Handwerker v. AT & T Corp., 211 F.R.D. 203, 208 (2d Cir. 2002)(citations omitted); Morales v. Cancun Charlie's Restaurant, Civil Action No. 3:07-cv-1836 (CFD), 2009 WL 3682449, at *5 (D. Conn. Oct. 30, 2009)(citing Hanwerker).

Based on the evidence here, the Court concludes that the misconduct which occurred was not so extreme as to warrant dismissal of the case. Nor does the Court find the Fossil's conduct so extreme as to warrant an adverse inference instruction. See Treppel v. Biovail Corp., 249 F.R.D. 111, 121 (S.D.N.Y. 2008)("an adverse inference instruction is an extreme sanction and should not be imposed lightly").

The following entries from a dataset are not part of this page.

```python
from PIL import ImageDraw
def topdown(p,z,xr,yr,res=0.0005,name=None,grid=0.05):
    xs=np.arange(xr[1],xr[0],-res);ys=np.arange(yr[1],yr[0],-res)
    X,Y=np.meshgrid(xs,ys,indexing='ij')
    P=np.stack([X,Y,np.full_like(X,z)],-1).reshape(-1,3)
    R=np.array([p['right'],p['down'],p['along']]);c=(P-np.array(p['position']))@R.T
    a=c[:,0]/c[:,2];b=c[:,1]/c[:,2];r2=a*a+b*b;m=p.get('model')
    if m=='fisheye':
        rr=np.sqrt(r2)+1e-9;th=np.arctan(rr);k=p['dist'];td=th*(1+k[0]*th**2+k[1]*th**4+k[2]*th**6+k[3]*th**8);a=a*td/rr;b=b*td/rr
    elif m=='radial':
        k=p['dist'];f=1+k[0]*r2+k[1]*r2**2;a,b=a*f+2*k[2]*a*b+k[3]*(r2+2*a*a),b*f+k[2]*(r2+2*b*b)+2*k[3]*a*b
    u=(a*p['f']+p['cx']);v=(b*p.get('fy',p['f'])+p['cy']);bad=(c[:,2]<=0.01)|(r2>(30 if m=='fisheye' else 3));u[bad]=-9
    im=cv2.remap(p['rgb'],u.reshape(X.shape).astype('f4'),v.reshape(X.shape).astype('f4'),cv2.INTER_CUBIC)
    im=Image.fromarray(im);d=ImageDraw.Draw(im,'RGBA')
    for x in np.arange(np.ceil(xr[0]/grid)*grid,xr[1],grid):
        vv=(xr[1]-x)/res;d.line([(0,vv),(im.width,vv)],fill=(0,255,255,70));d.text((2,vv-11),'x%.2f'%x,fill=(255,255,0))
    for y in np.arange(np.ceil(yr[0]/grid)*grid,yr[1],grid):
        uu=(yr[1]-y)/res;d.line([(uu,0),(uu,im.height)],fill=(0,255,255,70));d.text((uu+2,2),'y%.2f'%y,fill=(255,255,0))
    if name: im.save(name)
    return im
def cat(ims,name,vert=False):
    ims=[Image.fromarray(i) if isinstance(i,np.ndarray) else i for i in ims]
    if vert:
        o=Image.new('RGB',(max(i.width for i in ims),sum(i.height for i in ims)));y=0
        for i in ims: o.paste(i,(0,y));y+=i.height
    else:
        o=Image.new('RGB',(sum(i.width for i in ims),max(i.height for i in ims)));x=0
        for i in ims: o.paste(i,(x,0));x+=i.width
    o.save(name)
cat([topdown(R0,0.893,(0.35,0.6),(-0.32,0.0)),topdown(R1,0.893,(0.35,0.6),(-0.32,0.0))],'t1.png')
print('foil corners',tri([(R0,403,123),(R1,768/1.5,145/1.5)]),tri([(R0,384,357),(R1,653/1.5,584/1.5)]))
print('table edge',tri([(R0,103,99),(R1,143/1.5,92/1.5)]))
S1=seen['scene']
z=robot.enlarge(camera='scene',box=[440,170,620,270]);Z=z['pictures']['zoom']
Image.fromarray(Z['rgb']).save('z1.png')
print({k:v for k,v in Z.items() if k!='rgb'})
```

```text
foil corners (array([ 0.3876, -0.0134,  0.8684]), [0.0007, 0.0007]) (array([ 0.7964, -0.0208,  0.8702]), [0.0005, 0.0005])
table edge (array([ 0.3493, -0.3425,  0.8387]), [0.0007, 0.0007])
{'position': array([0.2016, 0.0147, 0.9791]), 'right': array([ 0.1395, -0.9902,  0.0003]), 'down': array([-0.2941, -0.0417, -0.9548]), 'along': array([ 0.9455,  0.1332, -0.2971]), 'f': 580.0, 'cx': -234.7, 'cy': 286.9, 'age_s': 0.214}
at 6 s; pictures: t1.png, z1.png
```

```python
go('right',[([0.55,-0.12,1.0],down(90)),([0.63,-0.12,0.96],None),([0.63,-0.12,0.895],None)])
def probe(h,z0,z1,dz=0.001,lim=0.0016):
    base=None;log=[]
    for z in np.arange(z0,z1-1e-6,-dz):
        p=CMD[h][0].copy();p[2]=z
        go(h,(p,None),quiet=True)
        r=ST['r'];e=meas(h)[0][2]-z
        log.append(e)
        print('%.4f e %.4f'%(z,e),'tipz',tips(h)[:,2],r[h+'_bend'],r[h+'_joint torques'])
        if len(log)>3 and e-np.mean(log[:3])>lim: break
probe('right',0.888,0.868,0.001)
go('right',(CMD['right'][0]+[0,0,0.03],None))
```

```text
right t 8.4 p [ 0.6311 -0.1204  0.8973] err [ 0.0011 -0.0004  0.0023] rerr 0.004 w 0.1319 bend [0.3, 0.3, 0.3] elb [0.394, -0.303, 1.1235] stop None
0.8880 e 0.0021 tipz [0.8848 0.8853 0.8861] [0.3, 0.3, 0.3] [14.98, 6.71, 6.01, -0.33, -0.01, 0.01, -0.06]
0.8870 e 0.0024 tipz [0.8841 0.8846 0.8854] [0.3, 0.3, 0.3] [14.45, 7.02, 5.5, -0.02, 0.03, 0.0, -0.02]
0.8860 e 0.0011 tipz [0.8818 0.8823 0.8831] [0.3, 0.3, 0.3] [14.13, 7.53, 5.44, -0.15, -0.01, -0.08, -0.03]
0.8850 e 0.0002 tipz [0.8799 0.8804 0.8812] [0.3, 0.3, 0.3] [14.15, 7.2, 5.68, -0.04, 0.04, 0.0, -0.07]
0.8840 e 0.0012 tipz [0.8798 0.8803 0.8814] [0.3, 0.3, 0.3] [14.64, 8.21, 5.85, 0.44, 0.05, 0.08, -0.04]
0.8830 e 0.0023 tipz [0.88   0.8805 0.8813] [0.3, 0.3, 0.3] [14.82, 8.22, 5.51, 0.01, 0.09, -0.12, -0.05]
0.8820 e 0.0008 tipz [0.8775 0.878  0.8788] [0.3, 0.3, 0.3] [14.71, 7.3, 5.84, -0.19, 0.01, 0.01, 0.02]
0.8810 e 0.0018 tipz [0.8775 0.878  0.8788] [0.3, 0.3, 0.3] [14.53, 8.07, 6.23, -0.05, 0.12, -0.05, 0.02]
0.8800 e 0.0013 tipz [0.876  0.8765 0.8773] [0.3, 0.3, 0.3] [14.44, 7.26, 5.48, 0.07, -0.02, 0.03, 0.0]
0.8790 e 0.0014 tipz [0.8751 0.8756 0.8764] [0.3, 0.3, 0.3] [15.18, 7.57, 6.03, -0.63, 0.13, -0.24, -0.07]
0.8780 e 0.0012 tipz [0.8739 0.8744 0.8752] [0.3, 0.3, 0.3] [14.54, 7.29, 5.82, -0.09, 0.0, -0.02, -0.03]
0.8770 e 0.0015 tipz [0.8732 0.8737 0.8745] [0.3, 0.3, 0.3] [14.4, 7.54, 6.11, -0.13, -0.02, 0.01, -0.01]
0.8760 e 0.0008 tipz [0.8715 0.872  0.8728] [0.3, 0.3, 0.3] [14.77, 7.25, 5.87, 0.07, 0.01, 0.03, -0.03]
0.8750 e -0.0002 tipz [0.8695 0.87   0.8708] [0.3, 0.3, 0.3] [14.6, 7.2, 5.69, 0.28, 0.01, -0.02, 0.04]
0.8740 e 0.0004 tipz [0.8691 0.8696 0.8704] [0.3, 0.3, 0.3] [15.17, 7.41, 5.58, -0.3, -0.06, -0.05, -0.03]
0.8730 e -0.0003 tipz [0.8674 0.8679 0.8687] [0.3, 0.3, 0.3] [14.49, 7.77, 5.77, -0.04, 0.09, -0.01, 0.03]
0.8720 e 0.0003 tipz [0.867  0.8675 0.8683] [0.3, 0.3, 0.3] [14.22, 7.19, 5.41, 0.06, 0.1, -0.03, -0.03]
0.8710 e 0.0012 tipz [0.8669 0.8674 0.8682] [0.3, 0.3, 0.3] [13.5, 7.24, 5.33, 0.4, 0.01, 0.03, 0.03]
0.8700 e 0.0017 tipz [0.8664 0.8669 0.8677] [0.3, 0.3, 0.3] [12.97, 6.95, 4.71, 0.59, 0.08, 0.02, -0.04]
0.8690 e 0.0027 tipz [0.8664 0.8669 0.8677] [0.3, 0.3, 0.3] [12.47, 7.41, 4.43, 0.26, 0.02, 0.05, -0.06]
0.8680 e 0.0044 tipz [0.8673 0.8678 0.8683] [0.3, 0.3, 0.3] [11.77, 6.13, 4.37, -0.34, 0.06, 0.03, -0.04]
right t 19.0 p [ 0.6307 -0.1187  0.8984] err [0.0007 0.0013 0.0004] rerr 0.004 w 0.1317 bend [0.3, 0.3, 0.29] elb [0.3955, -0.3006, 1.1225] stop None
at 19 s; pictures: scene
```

However, based all of the circumstances and information presented by both sides, the Court believes that monetary sanctions are appropriate. See Zubulake V, 229 F.R.D. at 437 (awarding fees and costs to the plaintiff where the defendant failed to produce documents in a timely manner and failed to preserve all relevant documents). In particular, the Court assesses against Fossil reasonable legal fees and costs incurred by the Defendants in connection with the additional discovery consented to, as described above, by Fossil. Hewlett Packard Co. v. Factory Mut. Ins. Co., No. 04 CIV. 2791 (TPG)(DF), 2006 WL 1788946, at *19 (S.D.N.Y. June 28, 2006)("P's motion to amend its Complaint is granted, conditioned on HP's agreement to pay the reasonable fees and costs associated with any depositions that FM will need to re-take as a result of HP's substantial delay in seeking the amendment."); Oceans Cuisine, Ltd. v. Fishery Products Int'l, Inc., No. 05-CV-3613 (DRH)(AKT), 2006 WL 1071578, at *6 (E.D.N.Y. Apr. 21, 2006) (approving, under Rule 37(c)(1), the imposition on the plaintiff of all reasonable legal fees and costs incurred by the defendants in connection with additional discovery, where the plaintiff had failed to timely disclose information required by Rule 26(a)). A motion for such fees and costs should be directed to Judge Tomlinson no more than 14 days after the conclusion of discovery. Any additional requests for discovery should be directed to Judge Tomlinson.


For the foregoing reasons, it is hereby ordered that the Defendants' motion pursuant to Fed.R.Civ.P. 41(b) to dismiss the complaint due to Fossil's alleged failure to comply with its discovery obligations, and/or pursuant to Fed.R.Civ.P. 37(b), for sanctions and costs based on that alleged conduct is granted in part and denied in part. The motion is granted to the extent the Defendants are awarded their reasonable legal fees and costs incurred in connection with the additional discovery consented to, as described above, by Fossil. A motion for such fees and costs should be directed to Judge Tomlinson no more than 14 days after the conclusion of discovery. Any additional requests for discovery should also be directed to Judge Tomlinson. The Defendants' motion is otherwise denied.